As his role suggests, Kimber has worked within Aon on all elements of risk management in 2020 – but not had to focus on the technical capability, which has not really changed since the start of the year.
“The risk management horizon for many people was dramatically reduced for around three months or so,” he says. “I saw it as part of my role to try and extend that horizon back out again.”
In early summer, Kimber ran three big risk workshops on climate change.
“We talked about what we were doing as a firm around climate change, what we could do from a governance perspective, and the last thing was around our clients and our product offerings around it,” says Kimber.
The timing was deliberate. It helped colleagues of all seniorities extend their view from the short-term anxieties that were around them. “It got tremendous engagement,” he adds.
While a useful exercise to focus the mind, this should also prepare Aon – and others that followed a similar programme – for what lies ahead.
Climate change
“For many organisations, coronavirus came as a shock. It shouldn’t have,” says Sicsic. “A global pandemic has been high on the risk list for microbiologists, virologists, and business contingency planners for some years.”
Climate change is on the same list, and let’s not forget how high it is on the Prudential Regulation Authority’s (PRA) agenda, too. The PRA has set a deadline of the end of 2021 for insurers to fully embed the climate-related financial risk in their modelling. If companies in the financial sector have not started addressing this now, they should do so with haste.
“Climate change is not just about more extreme weather events,” Sicsic explains. “It is also not just about a transition in the form of a higher carbon tax. Even more than the coronavirus pandemic, climate change will create economic, financial and societal shocks. It will change our appreciation of value, investment and risk.”
(Re)insurers do not – in the eyes of the regulator anyway – need to be ready to anticipate these shocks just yet, but they need to start thinking about and working on them.
“This is a necessity if we don’t want to go through the unpreparedness of 2020 again,” adds Sicsic.
Culture Club
Culture is also in the sights of financial regulators, who are still trying to clear up after the last financial crisis. But rather than cause alarm about what quickly needs to change, Covid-19 may have unintentionally done the sector a favour.
Kimber has worked from home, on and off, for decades. He also travels a lot with the job. But when in the office, he sits within three feet of the CEO and the COO, constantly talking between themselves.
“Now, the physical separation is very interesting and has been entirely underestimated,” he says. “At the start of lockdown, I was on my own personal journey, trying to get used to it, as well as everybody else.”
The difference for Kimber was that, in a leadership role, he had to constantly think about his team.
“What they were thinking, how they were beginning to operate and what they needed, and going through the same thing at the same time,” he says.
Very early on in lockdown, Kimber adopted a weekly WebEx meeting with his sizeable team.
“I operated on a brutal truth principle,” he says. “I talked a lot about what I was going through and some of the impact Covid-19 had on my working day. I was just very honest about what was going on in my head and what we were trying to do as a company to make it a little easier.”

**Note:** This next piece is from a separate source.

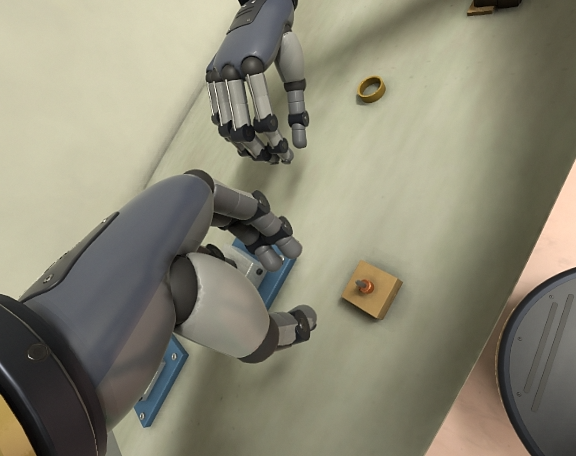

This brutal truth approach worked, with team members feeling able to speak up. It’s something to be retained going forward.
Kimber sees this as an extension to Aon’s work on improving mental health provision within the workplace, including a range of skills and services and a mental health coordinator on his team.
Improving culture and personnel operations is one of the most important lessons this leader has learned over the pandemic – and he encourages others to do the same.
“We now have a once-in-a-lifetime opportunity to create a new normal,” he says. “We have been talking about it for a long period of time – about how to capture that moment for the organisation, our colleagues and for our clients. Now we can do it. We can build our working culture back better, so it works for everyone.”